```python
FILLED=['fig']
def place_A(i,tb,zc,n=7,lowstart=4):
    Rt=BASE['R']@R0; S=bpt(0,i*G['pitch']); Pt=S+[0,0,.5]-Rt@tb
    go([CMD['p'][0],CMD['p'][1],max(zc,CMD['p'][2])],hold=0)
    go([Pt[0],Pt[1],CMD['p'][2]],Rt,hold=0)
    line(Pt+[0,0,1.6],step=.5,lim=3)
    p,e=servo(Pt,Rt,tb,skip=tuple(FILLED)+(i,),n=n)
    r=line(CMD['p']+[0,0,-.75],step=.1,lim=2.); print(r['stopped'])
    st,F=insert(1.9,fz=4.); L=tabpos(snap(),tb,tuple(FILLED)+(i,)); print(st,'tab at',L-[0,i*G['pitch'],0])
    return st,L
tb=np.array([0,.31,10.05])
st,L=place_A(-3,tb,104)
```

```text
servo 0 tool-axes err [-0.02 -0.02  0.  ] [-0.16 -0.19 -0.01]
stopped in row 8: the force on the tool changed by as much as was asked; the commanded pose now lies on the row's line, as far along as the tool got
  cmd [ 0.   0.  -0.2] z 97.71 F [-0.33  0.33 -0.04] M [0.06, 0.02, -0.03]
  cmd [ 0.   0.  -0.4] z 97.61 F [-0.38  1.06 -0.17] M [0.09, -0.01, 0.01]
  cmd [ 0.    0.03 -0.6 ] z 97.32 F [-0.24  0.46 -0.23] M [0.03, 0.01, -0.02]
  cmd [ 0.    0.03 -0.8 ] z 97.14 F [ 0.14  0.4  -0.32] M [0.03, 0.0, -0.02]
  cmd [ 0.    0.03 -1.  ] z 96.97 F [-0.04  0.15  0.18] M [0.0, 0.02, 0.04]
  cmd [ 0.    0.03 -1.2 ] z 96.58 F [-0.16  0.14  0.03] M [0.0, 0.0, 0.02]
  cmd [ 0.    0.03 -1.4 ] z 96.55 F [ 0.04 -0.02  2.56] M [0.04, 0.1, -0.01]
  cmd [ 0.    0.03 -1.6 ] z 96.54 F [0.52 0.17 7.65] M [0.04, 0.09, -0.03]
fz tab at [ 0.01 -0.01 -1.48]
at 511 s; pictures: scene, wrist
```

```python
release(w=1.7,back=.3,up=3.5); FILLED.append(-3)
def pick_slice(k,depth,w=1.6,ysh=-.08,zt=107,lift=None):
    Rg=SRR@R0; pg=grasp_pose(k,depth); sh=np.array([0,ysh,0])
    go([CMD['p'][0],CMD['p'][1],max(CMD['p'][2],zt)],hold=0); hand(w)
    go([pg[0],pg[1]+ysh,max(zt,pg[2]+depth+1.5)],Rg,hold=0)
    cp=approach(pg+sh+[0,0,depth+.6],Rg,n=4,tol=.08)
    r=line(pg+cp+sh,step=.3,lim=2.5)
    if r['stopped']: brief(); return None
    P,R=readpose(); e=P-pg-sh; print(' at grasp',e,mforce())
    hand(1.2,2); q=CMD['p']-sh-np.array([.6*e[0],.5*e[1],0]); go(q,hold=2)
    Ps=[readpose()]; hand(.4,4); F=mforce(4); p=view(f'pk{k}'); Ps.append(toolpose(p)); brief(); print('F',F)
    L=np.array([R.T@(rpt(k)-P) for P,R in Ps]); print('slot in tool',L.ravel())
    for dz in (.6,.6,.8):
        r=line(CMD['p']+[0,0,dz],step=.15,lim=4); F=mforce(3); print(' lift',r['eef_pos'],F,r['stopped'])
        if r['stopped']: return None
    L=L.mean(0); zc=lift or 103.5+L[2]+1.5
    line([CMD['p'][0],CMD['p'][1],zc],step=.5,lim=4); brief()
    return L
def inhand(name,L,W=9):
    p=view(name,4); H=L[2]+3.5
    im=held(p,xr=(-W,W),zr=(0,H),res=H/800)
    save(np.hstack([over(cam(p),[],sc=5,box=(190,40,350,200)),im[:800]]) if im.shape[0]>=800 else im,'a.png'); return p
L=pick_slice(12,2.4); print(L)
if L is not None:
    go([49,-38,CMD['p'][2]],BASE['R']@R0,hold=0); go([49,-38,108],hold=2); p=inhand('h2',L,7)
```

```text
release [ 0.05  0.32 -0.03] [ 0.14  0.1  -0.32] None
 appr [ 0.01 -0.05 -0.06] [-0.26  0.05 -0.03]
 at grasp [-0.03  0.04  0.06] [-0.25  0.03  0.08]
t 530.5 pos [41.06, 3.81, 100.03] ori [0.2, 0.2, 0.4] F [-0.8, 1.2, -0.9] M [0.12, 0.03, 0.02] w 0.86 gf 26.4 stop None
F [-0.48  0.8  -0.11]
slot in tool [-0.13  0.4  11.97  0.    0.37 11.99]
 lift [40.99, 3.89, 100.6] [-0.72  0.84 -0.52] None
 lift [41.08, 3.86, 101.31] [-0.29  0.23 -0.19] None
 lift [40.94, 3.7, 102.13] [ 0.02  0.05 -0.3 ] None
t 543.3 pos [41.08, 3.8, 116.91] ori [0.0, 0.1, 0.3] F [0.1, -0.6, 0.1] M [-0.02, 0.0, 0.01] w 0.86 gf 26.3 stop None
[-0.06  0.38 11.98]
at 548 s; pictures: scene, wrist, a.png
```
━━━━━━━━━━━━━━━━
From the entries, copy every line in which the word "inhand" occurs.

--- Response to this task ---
def inhand(name,L,W=9):
    go([49,-38,CMD['p'][2]],BASE['R']@R0,hold=0); go([49,-38,108],hold=2); p=inhand('h2',L,7)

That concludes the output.